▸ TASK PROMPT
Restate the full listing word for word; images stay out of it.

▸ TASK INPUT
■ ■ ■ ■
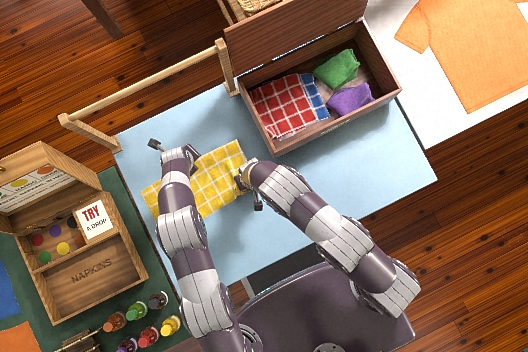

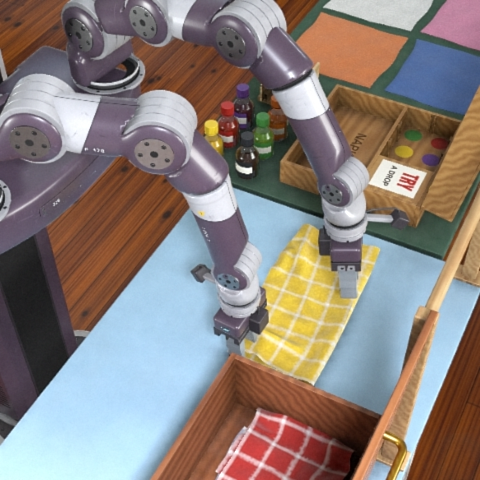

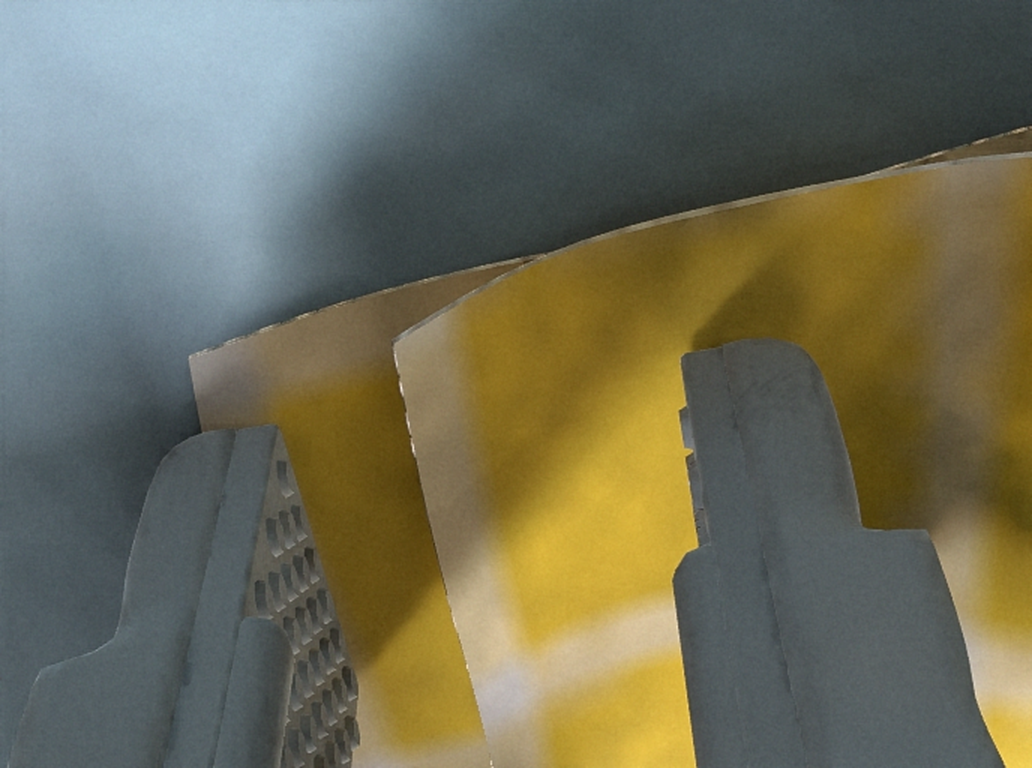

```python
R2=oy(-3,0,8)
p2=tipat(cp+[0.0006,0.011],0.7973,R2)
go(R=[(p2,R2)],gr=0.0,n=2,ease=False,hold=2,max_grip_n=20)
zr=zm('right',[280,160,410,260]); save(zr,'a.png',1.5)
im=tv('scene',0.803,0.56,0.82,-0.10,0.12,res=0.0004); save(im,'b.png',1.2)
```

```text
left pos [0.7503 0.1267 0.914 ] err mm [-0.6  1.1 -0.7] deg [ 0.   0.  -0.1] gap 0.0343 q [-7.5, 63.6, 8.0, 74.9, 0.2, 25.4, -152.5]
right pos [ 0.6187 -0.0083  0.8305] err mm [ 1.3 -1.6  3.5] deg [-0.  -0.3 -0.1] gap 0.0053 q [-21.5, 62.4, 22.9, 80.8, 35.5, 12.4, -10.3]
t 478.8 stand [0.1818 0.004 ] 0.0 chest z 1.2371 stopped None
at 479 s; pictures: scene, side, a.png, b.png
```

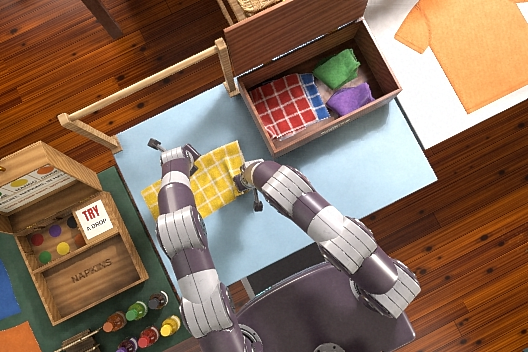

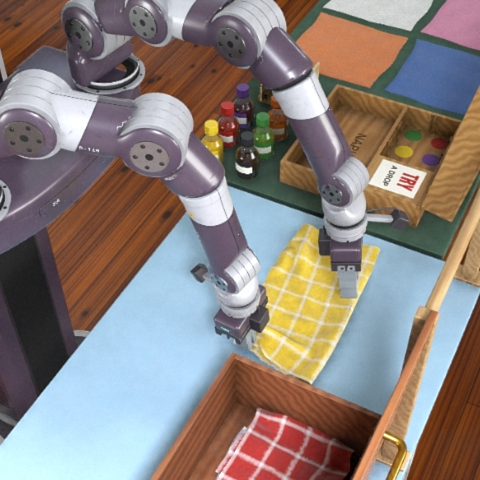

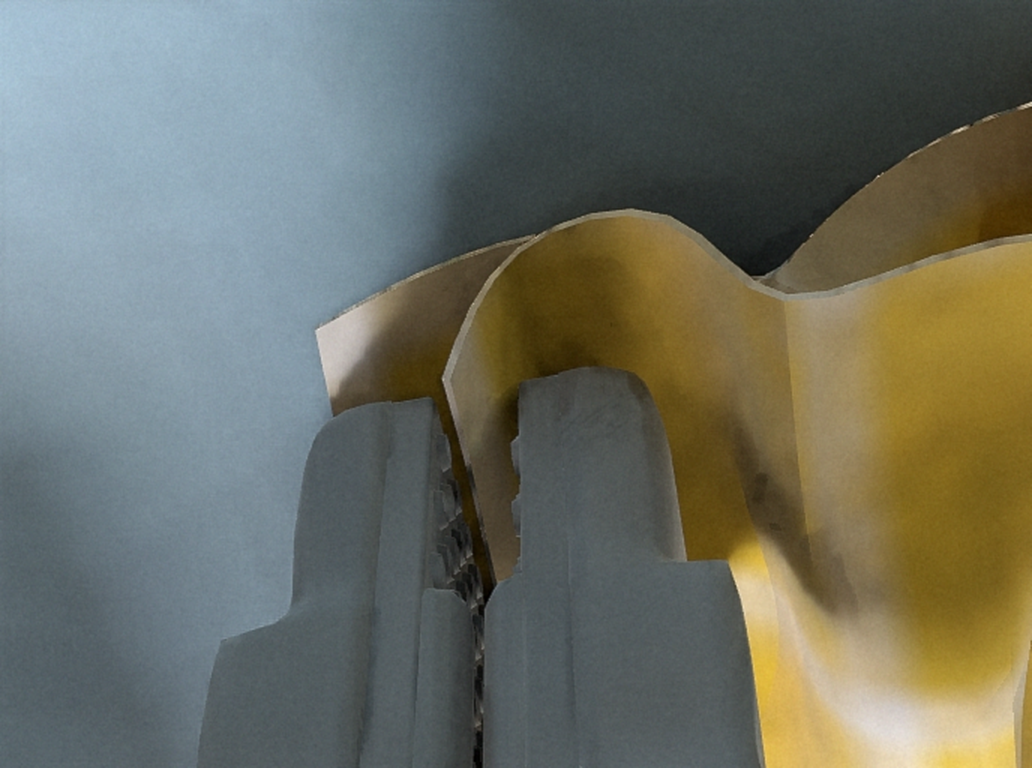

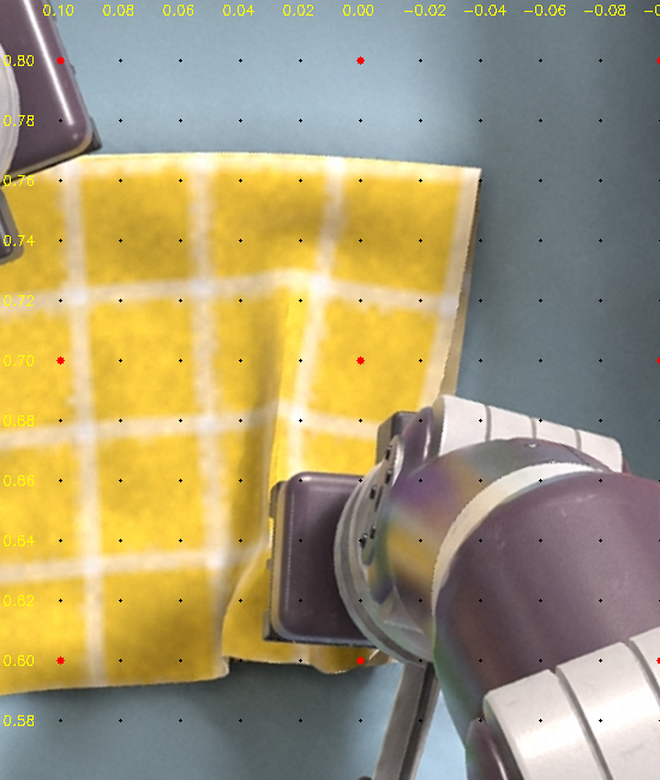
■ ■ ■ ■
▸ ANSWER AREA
```python
R2=oy(-3,0,8)
p2=tipat(cp+[0.0006,0.011],0.7973,R2)
go(R=[(p2,R2)],gr=0.0,n=2,ease=False,hold=2,max_grip_n=20)
zr=zm('right',[280,160,410,260]); save(zr,'a.png',1.5)
im=tv('scene',0.803,0.56,0.82,-0.10,0.12,res=0.0004); save(im,'b.png',1.2)
```

```text
left pos [0.7503 0.1267 0.914 ] err mm [-0.6  1.1 -0.7] deg [ 0.   0.  -0.1] gap 0.0343 q [-7.5, 63.6, 8.0, 74.9, 0.2, 25.4, -152.5]
right pos [ 0.6187 -0.0083  0.8305] err mm [ 1.3 -1.6  3.5] deg [-0.  -0.3 -0.1] gap 0.0053 q [-21.5, 62.4, 22.9, 80.8, 35.5, 12.4, -10.3]
t 478.8 stand [0.1818 0.004 ] 0.0 chest z 1.2371 stopped None
at 479 s; pictures: scene, side, a.png, b.png
```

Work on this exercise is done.